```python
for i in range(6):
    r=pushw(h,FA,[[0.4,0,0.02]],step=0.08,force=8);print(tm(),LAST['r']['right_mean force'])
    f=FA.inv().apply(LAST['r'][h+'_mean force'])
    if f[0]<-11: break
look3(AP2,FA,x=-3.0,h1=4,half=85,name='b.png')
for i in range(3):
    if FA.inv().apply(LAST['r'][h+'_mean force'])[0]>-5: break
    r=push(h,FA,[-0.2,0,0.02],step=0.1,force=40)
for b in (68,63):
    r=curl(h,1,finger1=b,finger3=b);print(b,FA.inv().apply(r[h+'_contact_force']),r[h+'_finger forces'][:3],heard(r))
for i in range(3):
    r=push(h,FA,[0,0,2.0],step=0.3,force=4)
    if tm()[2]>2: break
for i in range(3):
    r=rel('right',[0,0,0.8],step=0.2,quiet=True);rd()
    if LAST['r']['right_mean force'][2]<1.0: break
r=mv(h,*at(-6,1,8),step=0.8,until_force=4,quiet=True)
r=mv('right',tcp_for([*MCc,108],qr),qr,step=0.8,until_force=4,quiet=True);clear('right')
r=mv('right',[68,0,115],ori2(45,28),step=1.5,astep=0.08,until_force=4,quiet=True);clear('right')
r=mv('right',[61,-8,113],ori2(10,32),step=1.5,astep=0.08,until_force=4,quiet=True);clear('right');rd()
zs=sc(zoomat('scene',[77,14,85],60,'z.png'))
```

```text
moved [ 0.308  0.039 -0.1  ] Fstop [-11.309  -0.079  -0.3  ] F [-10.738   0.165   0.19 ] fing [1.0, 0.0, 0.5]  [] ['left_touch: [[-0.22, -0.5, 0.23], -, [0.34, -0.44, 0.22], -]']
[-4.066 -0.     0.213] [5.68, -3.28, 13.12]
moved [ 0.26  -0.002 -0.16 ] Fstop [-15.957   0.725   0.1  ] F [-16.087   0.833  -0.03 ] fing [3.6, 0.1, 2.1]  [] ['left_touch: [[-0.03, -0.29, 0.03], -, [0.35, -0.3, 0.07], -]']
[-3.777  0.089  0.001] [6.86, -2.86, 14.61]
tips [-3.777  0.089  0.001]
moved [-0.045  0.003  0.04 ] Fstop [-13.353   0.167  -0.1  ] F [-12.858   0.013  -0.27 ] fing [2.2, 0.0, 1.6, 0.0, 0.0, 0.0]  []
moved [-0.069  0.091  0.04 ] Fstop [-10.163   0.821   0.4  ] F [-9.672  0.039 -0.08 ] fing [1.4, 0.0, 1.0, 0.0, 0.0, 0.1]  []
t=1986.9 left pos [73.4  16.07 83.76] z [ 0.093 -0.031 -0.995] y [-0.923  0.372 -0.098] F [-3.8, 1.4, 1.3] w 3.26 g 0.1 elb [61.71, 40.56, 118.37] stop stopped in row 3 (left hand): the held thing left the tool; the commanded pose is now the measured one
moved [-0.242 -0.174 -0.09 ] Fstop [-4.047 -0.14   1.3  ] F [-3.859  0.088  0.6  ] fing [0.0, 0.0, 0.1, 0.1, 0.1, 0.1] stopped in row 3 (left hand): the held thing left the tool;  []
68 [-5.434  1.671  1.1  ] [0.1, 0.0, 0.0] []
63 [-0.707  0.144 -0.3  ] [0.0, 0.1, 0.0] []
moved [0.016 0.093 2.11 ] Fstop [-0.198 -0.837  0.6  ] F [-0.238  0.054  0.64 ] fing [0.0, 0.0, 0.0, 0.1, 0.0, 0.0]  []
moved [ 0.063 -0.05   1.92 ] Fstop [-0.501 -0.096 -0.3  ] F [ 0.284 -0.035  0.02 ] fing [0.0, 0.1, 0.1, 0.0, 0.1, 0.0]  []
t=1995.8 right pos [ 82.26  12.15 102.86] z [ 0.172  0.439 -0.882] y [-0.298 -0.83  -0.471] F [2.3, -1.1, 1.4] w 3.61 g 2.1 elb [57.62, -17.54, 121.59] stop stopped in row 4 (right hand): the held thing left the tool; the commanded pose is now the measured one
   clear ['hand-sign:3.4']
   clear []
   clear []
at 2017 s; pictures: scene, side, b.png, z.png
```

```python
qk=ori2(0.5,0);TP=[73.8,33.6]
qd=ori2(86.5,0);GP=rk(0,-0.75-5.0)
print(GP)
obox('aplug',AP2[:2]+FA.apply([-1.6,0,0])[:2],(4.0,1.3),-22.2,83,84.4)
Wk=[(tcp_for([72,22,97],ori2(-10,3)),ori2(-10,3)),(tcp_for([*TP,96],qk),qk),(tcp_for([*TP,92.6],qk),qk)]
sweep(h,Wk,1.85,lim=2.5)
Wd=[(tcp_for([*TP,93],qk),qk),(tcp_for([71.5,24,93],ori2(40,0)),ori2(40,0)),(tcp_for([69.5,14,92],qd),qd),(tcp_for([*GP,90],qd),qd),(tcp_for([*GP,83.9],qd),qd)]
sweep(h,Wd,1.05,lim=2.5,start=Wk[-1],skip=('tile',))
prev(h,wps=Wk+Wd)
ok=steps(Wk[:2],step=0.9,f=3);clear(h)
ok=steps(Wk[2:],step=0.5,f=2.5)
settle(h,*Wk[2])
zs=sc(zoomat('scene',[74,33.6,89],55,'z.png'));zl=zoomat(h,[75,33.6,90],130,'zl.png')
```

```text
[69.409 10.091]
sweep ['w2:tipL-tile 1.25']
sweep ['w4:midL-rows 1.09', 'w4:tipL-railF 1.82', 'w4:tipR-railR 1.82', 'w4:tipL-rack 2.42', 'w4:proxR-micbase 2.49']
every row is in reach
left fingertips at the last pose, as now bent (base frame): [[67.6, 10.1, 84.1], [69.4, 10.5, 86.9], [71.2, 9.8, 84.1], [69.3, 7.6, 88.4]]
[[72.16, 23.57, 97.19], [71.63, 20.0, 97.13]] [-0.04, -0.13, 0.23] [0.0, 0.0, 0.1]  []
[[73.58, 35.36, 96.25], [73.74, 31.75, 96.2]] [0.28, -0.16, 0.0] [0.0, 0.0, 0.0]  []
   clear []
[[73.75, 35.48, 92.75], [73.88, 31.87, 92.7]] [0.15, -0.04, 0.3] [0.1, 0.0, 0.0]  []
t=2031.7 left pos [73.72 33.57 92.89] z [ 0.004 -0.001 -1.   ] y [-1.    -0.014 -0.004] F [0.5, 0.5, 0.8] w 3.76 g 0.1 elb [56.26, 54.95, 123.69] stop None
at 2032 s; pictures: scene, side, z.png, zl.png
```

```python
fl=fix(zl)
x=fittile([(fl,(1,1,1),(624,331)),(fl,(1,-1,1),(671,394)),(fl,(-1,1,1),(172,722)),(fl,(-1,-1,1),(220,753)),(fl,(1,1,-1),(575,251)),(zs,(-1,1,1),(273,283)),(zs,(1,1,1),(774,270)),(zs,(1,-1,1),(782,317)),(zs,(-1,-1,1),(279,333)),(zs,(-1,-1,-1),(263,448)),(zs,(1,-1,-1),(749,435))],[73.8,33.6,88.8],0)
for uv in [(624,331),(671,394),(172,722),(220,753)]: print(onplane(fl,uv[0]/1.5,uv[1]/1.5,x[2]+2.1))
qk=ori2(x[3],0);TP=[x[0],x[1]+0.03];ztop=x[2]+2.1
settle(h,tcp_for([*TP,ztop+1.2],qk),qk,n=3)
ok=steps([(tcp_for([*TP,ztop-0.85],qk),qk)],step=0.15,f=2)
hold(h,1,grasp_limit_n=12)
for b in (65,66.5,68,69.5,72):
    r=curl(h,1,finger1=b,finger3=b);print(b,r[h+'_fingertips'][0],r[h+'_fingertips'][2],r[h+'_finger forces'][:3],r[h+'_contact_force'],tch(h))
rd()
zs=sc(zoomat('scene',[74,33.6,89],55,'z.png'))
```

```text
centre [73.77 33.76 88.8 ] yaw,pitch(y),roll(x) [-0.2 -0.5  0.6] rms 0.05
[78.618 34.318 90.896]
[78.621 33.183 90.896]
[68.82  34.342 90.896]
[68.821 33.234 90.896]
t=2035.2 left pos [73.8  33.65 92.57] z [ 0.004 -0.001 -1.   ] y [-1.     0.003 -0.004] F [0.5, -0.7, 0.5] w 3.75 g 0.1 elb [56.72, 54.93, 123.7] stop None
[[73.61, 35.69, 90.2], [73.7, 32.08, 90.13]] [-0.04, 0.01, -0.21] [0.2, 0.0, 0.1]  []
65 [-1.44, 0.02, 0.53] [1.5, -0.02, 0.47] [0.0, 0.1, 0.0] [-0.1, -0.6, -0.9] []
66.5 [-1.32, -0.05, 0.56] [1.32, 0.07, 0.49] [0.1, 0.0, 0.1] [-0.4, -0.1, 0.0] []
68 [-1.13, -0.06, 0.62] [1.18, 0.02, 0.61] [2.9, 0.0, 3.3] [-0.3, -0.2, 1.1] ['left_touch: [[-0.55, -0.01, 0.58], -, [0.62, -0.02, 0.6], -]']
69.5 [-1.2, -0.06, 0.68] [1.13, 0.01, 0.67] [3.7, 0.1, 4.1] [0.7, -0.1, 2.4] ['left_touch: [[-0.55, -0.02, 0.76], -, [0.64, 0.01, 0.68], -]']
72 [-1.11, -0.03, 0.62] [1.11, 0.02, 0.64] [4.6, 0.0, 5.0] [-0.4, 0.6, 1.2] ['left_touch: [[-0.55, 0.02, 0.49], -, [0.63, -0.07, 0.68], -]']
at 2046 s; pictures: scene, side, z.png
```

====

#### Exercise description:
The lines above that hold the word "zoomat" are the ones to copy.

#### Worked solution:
zs=sc(zoomat('scene',[77,14,85],60,'z.png'))
zs=sc(zoomat('scene',[74,33.6,89],55,'z.png'));zl=zoomat(h,[75,33.6,90],130,'zl.png')
zs=sc(zoomat('scene',[74,33.6,89],55,'z.png'))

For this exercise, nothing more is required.